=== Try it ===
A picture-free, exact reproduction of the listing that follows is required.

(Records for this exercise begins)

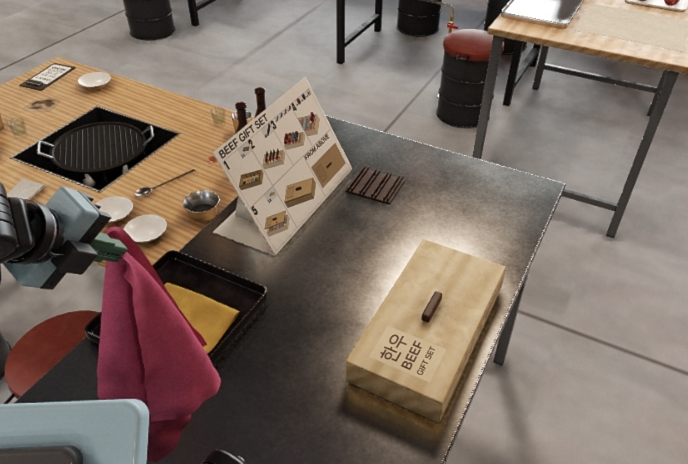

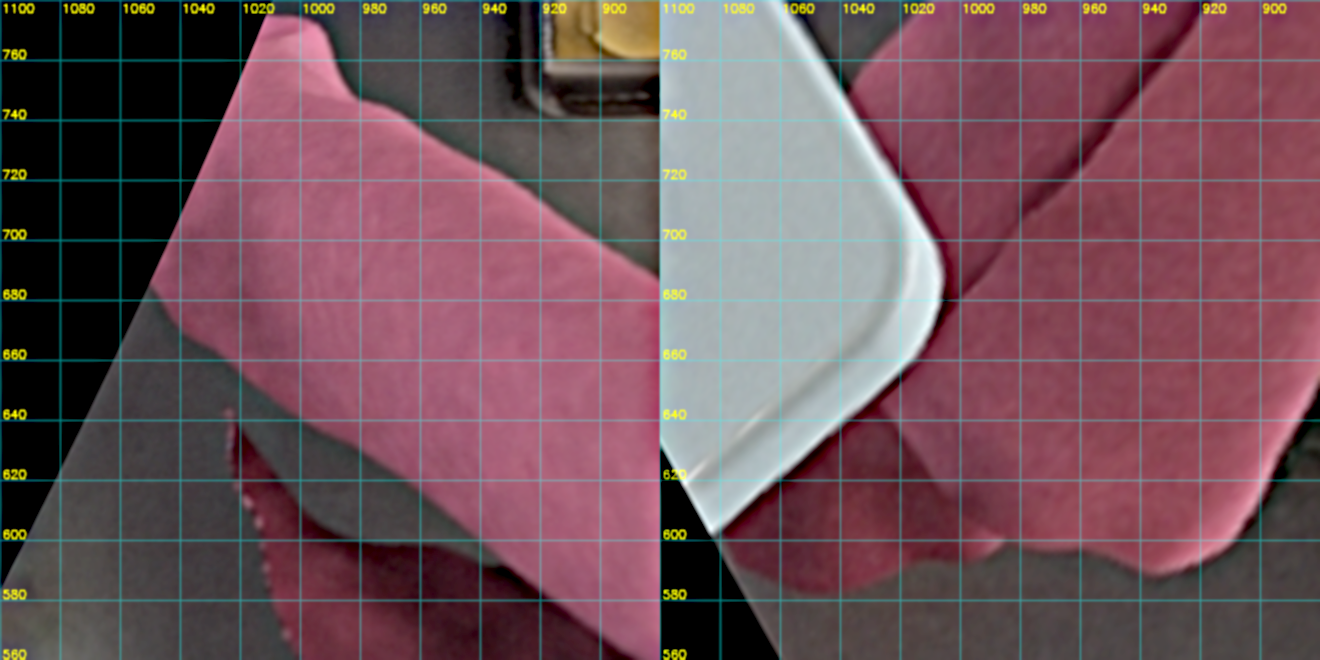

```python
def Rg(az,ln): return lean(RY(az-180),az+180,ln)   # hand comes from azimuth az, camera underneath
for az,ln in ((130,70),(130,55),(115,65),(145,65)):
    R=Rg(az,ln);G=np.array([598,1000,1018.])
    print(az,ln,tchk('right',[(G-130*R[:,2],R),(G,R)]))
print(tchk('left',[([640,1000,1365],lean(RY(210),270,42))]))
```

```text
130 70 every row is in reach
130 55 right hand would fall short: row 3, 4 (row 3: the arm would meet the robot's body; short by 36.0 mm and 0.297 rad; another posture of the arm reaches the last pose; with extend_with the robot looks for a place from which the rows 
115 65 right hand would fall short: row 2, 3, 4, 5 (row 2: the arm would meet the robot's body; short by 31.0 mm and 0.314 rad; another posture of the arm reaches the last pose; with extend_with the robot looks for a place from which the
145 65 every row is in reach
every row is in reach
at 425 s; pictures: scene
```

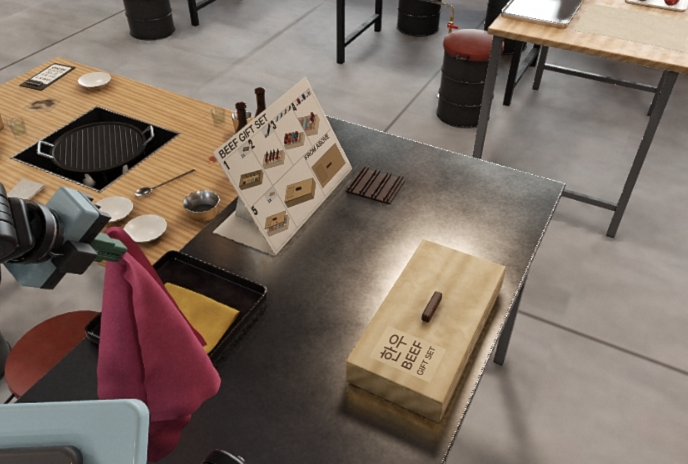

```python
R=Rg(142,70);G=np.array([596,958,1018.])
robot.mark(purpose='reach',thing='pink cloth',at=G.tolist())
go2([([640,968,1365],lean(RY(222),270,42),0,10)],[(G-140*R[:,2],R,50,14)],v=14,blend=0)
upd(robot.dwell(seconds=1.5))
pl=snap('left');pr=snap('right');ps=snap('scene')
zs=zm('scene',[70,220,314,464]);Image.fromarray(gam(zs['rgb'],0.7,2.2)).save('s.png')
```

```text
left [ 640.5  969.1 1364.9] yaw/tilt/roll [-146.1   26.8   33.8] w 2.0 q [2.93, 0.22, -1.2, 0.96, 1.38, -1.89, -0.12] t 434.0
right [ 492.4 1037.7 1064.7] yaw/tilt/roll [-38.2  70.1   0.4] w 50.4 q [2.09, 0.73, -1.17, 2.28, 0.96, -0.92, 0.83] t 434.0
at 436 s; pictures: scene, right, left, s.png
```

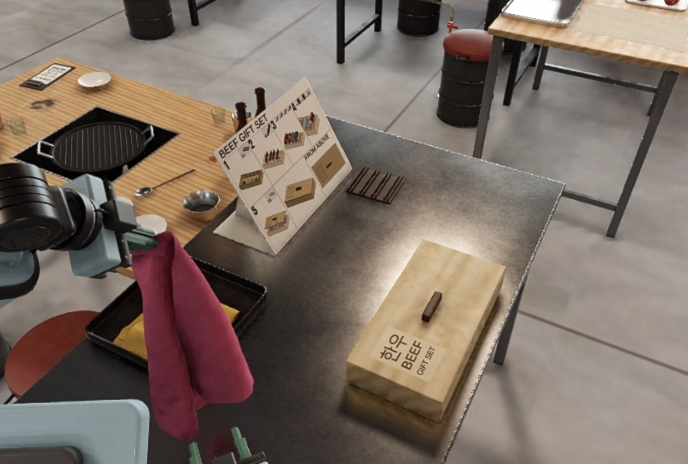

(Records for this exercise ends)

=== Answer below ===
```python
def Rg(az,ln): return lean(RY(az-180),az+180,ln)   # hand comes from azimuth az, camera underneath
for az,ln in ((130,70),(130,55),(115,65),(145,65)):
    R=Rg(az,ln);G=np.array([598,1000,1018.])
    print(az,ln,tchk('right',[(G-130*R[:,2],R),(G,R)]))
print(tchk('left',[([640,1000,1365],lean(RY(210),270,42))]))
```

```text
130 70 every row is in reach
130 55 right hand would fall short: row 3, 4 (row 3: the arm would meet the robot's body; short by 36.0 mm and 0.297 rad; another posture of the arm reaches the last pose; with extend_with the robot looks for a place from which the rows 
115 65 right hand would fall short: row 2, 3, 4, 5 (row 2: the arm would meet the robot's body; short by 31.0 mm and 0.314 rad; another posture of the arm reaches the last pose; with extend_with the robot looks for a place from which the
145 65 every row is in reach
every row is in reach
at 425 s; pictures: scene
```


```python
R=Rg(142,70);G=np.array([596,958,1018.])
robot.mark(purpose='reach',thing='pink cloth',at=G.tolist())
go2([([640,968,1365],lean(RY(222),270,42),0,10)],[(G-140*R[:,2],R,50,14)],v=14,blend=0)
upd(robot.dwell(seconds=1.5))
pl=snap('left');pr=snap('right');ps=snap('scene')
zs=zm('scene',[70,220,314,464]);Image.fromarray(gam(zs['rgb'],0.7,2.2)).save('s.png')
```

```text
left [ 640.5  969.1 1364.9] yaw/tilt/roll [-146.1   26.8   33.8] w 2.0 q [2.93, 0.22, -1.2, 0.96, 1.38, -1.89, -0.12] t 434.0
right [ 492.4 1037.7 1064.7] yaw/tilt/roll [-38.2  70.1   0.4] w 50.4 q [2.09, 0.73, -1.17, 2.28, 0.96, -0.92, 0.83] t 434.0
at 436 s; pictures: scene, right, left, s.png
```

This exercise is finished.